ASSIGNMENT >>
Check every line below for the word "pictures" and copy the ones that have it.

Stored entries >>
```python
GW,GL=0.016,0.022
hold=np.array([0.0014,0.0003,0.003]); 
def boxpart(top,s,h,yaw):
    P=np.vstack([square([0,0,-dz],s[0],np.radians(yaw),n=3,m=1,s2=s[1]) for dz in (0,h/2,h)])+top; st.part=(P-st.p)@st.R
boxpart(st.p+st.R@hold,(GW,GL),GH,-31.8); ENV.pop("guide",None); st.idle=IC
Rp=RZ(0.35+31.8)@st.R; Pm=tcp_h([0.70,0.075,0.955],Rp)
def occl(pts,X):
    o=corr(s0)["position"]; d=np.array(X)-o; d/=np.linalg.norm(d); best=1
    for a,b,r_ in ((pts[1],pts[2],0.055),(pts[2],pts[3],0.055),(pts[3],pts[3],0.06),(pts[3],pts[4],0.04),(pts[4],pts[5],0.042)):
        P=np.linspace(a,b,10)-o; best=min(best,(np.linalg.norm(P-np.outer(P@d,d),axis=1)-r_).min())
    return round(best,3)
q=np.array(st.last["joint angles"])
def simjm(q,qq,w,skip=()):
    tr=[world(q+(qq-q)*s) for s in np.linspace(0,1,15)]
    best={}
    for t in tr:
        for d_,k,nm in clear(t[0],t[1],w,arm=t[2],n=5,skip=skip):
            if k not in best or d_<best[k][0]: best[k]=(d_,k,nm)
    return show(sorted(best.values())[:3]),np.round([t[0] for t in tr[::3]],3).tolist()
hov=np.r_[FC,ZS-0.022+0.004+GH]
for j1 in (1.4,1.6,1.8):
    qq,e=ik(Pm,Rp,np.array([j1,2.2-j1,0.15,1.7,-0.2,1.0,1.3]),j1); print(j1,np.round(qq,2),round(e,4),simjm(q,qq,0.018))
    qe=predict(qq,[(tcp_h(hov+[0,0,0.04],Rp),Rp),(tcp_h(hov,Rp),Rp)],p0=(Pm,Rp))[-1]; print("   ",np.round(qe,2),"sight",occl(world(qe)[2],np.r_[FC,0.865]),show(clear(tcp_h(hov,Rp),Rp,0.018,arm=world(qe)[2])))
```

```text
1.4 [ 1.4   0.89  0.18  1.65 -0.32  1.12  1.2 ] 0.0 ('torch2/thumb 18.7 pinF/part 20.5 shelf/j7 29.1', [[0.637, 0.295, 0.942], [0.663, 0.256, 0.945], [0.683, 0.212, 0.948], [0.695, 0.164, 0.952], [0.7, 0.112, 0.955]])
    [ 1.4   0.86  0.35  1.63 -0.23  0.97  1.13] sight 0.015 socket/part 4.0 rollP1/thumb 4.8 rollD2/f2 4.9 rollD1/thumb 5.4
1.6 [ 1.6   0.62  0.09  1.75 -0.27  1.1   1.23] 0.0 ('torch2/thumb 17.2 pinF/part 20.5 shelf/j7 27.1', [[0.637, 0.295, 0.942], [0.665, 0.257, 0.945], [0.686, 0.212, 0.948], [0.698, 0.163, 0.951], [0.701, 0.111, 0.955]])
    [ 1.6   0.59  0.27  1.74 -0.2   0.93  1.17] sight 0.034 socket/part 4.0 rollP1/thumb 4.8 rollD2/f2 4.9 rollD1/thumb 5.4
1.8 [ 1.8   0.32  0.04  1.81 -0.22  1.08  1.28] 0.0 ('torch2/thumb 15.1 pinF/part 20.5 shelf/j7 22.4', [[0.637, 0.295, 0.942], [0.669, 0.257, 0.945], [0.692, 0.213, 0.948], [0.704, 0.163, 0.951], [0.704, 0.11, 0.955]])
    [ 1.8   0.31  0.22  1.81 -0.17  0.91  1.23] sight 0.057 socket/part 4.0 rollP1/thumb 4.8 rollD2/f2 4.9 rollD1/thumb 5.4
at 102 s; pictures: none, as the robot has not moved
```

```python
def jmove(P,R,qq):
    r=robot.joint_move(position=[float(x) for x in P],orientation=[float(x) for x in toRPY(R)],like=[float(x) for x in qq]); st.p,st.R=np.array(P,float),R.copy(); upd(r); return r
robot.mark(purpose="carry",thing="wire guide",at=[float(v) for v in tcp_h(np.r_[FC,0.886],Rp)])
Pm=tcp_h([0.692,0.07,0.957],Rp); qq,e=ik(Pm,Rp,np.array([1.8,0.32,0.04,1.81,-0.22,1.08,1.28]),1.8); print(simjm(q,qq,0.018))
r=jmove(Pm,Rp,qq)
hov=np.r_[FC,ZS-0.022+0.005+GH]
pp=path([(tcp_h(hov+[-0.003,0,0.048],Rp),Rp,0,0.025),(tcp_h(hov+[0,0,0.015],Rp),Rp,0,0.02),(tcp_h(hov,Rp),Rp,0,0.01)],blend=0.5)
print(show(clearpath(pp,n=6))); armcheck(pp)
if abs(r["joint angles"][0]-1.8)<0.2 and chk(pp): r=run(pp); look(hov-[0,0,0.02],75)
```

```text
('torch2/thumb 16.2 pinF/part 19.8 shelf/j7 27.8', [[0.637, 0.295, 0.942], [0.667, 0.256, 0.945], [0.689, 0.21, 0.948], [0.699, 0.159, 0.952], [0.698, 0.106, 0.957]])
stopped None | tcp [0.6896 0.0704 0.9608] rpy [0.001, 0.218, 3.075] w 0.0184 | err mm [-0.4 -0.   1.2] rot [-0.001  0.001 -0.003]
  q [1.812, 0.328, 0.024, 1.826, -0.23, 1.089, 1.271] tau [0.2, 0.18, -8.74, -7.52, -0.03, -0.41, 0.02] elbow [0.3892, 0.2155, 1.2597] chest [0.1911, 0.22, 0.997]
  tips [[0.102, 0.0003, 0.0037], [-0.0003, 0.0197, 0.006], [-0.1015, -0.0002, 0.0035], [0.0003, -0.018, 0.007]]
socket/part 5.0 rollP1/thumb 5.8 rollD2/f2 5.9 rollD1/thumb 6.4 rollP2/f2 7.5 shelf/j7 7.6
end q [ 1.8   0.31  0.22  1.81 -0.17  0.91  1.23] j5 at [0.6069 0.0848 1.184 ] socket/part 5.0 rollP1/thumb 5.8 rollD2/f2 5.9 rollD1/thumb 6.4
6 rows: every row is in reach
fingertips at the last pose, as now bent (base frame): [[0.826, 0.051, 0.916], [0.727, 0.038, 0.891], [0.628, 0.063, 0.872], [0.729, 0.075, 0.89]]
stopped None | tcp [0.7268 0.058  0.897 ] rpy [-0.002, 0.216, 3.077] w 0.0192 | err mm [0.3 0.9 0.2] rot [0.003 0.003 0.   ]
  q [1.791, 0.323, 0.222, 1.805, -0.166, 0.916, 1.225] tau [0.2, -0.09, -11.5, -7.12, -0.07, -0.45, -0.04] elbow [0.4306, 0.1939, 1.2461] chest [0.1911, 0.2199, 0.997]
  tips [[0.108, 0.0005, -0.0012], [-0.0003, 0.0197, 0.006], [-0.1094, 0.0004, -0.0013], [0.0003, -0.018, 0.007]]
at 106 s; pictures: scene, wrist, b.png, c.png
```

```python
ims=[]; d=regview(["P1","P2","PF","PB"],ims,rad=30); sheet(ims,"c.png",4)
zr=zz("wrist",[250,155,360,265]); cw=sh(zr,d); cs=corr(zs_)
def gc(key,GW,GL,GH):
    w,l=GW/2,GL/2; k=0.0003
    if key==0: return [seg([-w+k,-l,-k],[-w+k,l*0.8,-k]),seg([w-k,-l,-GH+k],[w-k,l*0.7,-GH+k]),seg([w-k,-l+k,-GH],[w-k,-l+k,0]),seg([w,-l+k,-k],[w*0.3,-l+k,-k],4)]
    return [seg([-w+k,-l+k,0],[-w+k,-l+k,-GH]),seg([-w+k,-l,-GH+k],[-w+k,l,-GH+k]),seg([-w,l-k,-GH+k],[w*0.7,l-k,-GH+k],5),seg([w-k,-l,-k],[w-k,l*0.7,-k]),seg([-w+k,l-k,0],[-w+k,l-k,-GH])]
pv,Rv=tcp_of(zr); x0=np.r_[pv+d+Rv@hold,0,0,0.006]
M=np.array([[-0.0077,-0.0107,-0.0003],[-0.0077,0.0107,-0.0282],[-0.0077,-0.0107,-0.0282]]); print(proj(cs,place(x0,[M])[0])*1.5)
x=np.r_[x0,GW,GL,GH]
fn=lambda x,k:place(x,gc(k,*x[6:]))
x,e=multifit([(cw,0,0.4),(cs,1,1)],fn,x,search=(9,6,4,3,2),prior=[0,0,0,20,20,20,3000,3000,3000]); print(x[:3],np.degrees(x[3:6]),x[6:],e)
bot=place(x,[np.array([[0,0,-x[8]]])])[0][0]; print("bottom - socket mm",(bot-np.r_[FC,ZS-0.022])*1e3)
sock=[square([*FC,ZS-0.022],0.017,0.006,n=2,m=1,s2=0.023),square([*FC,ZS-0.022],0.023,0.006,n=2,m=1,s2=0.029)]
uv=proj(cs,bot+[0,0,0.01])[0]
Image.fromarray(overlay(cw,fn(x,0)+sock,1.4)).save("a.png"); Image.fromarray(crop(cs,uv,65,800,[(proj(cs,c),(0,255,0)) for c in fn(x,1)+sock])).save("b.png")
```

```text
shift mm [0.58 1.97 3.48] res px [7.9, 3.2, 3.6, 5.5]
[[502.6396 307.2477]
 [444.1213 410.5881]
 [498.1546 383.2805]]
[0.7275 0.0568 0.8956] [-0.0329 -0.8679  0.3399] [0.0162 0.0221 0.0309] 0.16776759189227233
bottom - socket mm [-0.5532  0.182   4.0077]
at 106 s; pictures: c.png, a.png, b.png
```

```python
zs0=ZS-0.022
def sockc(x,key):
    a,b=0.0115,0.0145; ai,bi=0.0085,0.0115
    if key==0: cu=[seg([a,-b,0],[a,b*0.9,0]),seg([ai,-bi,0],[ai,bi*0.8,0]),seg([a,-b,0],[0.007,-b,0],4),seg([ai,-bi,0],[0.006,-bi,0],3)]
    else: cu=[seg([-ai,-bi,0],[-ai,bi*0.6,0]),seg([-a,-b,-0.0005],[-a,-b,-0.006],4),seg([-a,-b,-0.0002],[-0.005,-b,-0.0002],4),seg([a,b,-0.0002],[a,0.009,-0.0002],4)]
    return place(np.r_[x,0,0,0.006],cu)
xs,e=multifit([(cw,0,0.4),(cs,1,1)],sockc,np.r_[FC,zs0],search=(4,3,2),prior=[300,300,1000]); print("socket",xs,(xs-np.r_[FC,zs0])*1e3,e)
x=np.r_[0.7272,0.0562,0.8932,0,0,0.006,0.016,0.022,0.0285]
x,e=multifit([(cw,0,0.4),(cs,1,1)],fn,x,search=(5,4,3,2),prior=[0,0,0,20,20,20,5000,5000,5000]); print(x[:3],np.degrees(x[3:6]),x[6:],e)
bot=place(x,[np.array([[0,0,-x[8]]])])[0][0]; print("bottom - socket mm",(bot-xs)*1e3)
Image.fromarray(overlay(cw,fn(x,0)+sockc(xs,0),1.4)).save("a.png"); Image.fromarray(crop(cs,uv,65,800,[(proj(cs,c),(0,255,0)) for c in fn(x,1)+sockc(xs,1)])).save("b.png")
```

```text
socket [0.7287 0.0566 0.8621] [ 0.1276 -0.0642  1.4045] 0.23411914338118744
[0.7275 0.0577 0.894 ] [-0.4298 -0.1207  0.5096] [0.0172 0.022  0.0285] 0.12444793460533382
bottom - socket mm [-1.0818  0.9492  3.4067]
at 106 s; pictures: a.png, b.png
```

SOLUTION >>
at 102 s; pictures: none, as the robot has not moved
at 106 s; pictures: scene, wrist, b.png, c.png
at 106 s; pictures: c.png, a.png, b.png
at 106 s; pictures: a.png, b.png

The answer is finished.